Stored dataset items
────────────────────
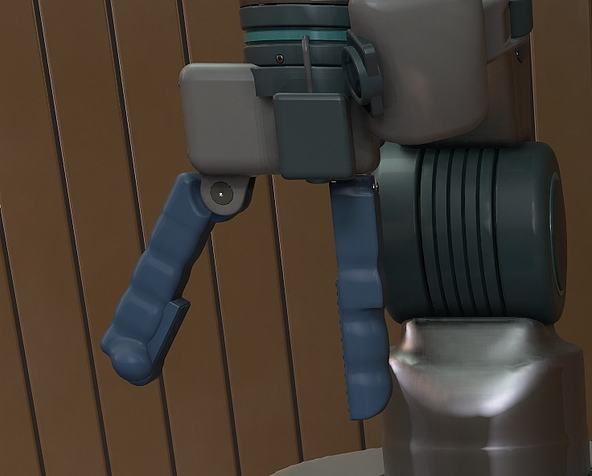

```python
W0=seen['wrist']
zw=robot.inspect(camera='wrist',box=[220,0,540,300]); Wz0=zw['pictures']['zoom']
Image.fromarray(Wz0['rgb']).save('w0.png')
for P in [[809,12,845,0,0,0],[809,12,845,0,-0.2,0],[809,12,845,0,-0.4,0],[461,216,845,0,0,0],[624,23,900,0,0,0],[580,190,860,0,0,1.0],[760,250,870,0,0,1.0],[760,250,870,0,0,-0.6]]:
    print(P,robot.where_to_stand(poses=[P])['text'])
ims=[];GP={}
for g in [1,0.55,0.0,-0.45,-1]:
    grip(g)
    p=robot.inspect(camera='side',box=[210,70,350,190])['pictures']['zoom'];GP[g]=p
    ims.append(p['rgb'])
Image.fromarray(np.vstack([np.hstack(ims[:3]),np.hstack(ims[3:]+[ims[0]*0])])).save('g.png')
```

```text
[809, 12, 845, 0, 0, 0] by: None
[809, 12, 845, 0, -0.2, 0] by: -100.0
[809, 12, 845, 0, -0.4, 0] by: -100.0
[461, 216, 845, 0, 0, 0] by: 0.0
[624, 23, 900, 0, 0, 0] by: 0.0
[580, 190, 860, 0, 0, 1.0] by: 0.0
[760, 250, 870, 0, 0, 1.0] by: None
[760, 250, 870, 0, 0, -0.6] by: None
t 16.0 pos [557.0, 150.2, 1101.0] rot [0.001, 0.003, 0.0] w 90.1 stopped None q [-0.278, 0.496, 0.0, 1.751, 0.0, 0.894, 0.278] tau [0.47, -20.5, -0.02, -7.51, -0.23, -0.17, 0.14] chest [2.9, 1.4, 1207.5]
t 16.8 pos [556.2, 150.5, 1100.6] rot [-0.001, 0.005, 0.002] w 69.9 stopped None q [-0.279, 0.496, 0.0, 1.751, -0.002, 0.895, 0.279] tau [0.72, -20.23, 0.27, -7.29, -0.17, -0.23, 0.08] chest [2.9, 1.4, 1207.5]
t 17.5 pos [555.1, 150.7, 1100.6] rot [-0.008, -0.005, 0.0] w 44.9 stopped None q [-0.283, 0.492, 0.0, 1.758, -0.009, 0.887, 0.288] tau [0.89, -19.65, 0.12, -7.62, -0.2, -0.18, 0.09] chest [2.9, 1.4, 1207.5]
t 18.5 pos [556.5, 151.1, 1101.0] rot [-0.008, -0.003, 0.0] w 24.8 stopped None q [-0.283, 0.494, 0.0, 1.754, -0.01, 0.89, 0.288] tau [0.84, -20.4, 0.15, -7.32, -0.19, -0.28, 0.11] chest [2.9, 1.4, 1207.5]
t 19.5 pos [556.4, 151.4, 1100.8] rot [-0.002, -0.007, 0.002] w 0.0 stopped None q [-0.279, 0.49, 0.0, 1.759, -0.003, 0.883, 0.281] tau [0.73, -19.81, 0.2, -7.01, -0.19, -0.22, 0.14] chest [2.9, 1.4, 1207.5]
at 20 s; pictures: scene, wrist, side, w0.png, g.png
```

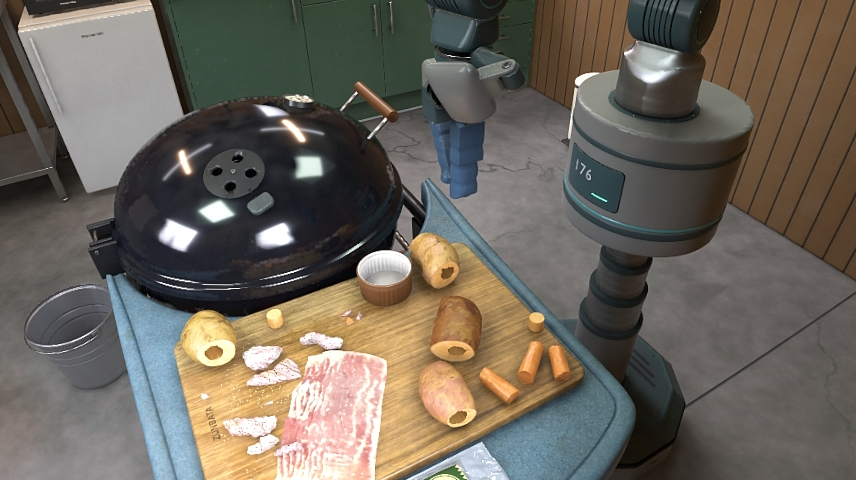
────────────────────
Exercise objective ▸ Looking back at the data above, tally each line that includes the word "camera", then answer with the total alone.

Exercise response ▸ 2